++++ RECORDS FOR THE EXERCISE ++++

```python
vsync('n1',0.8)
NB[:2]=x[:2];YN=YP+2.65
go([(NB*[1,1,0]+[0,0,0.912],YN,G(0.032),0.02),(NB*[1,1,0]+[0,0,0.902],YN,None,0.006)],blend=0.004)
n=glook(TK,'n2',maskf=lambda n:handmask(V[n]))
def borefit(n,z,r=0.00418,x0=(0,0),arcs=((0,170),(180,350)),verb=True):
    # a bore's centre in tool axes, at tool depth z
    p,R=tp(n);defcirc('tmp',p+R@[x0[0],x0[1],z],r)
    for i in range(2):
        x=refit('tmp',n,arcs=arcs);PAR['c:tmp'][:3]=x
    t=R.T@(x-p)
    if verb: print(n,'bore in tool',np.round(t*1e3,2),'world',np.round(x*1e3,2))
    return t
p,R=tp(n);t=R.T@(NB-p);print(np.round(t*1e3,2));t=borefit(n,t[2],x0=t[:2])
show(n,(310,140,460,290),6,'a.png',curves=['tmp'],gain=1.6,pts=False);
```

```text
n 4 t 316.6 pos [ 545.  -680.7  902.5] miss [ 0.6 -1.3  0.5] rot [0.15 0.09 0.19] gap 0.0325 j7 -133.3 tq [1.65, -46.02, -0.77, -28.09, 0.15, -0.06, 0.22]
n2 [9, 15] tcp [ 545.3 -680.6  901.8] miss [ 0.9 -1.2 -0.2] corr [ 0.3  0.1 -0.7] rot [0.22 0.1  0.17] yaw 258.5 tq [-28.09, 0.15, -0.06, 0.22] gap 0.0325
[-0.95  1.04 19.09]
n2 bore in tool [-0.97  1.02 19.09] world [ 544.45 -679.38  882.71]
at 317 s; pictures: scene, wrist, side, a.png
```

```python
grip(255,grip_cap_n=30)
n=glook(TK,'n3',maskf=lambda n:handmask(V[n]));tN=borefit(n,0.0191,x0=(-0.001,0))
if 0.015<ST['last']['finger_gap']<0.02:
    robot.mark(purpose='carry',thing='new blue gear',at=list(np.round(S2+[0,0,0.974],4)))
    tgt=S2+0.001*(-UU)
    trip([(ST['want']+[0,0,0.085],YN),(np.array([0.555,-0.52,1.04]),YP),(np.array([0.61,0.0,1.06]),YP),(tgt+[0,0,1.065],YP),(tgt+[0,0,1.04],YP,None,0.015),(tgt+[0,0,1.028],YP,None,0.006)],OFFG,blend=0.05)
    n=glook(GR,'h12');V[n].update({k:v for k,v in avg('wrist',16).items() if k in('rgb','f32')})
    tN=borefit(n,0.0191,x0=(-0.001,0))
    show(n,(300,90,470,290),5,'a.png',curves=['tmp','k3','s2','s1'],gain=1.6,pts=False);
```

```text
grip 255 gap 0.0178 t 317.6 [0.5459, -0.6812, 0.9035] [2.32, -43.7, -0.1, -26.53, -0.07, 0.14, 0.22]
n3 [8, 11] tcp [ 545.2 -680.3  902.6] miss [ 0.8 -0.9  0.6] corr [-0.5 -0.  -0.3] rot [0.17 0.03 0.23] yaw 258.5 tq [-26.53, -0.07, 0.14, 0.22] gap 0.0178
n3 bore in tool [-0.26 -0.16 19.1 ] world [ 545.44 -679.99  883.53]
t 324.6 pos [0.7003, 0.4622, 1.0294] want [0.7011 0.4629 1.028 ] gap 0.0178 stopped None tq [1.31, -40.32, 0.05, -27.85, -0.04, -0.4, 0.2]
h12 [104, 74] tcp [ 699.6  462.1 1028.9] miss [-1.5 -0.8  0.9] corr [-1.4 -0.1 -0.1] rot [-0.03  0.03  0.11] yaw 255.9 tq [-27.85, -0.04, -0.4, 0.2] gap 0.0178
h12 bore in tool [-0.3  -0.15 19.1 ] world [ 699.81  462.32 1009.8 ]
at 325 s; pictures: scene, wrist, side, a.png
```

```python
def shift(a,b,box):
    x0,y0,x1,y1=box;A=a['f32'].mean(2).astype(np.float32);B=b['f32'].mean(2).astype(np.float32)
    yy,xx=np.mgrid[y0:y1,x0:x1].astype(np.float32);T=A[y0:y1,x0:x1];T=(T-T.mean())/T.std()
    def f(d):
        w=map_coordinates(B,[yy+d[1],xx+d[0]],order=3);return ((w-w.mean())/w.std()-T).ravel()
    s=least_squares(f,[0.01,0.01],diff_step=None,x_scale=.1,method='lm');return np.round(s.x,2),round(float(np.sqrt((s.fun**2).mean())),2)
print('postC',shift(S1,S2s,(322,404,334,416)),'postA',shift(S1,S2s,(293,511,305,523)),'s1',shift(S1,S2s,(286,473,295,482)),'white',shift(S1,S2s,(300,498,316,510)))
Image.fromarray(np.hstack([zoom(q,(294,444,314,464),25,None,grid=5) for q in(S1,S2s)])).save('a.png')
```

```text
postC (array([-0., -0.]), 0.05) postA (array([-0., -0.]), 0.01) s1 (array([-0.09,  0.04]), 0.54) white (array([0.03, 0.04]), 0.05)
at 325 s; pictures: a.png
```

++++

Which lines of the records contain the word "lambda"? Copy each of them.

n=glook(TK,'n2',maskf=lambda n:handmask(V[n]))
n=glook(TK,'n3',maskf=lambda n:handmask(V[n]));tN=borefit(n,0.0191,x0=(-0.001,0))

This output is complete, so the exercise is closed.